Jalay smirked. “Good thing you’re wearing that face today.”
Raising his eyebrows a little, Russo replied, “Yeah. Shit, if they think they’re gonna catch me based on that picture, they’re out of their—”
Movement at the end of the alley caused Russo's throat to tighten up. People had been passing by all morning, but only now did two figures step out of the crowd and take an interest. They looked just like everyone else, but the way they stared, the way they held themselves, spoke to some hidden danger.
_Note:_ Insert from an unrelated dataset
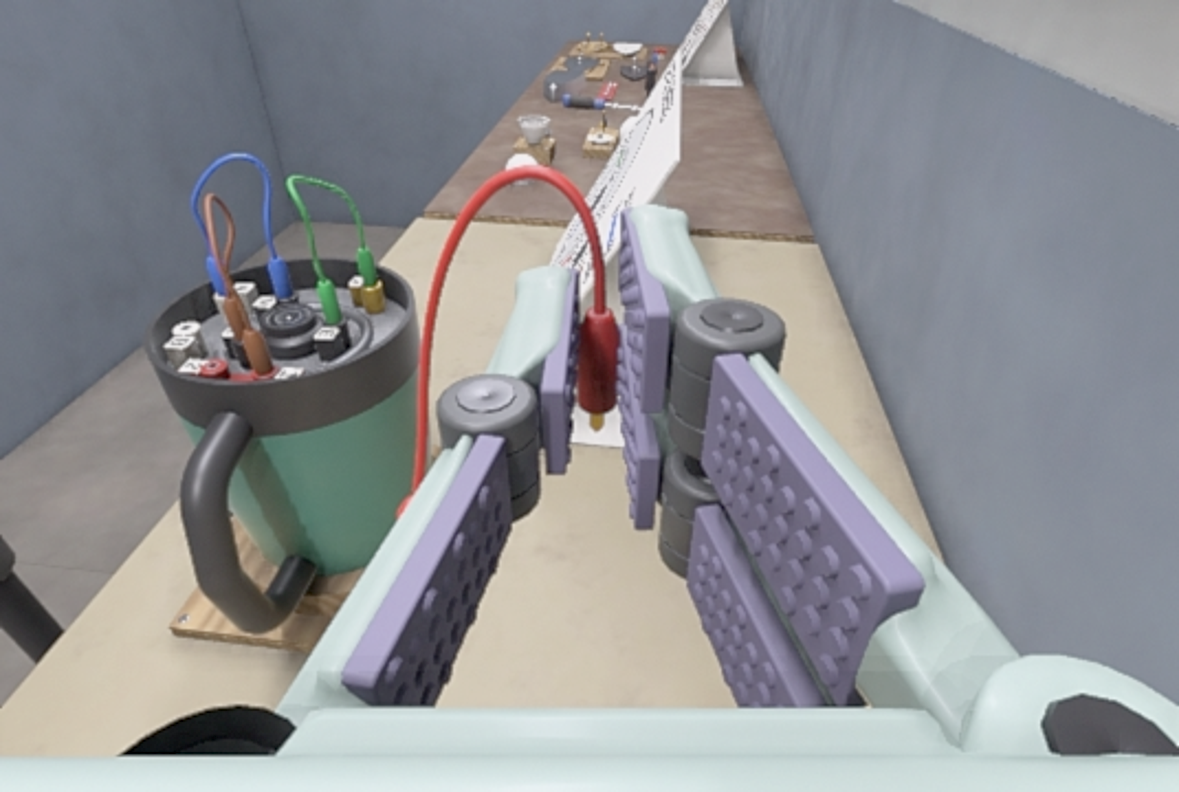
It became apparent a moment later when their veneers flared to reveal the black and blue uniform of the Easton PD. Russo's flight reflex kicked in, barely leaving enough time to warn Jalay, and even that took considerable effort.
“Run!”
Russo was surprised to see Jalay keep up with him as they sprinted down the alley. He had an odd, stop-motion way of running that looked awkward and inefficient. It allowed for a burst of speed, but Jalay wouldn’t be able to maintain it for more than a couple of blocks. It made Russo smile to see his friend begin to labor as they broke out onto the street. He wouldn’t have to outrun the uniforms today; he’d only have to outrun Jalay.
They split up at the end of the alley and Russo headed towards the micro-park on Mills and 28
th
. There was light pedestrian traffic on the sidewalks, mostly early morning workers stalking their way to their daytime dungeons. Russo slipped between them nimbly, swapping out his appearance every few seconds to create confusion. As far as they were concerned, an entire group of impolite youths were pushing their way through the crowd.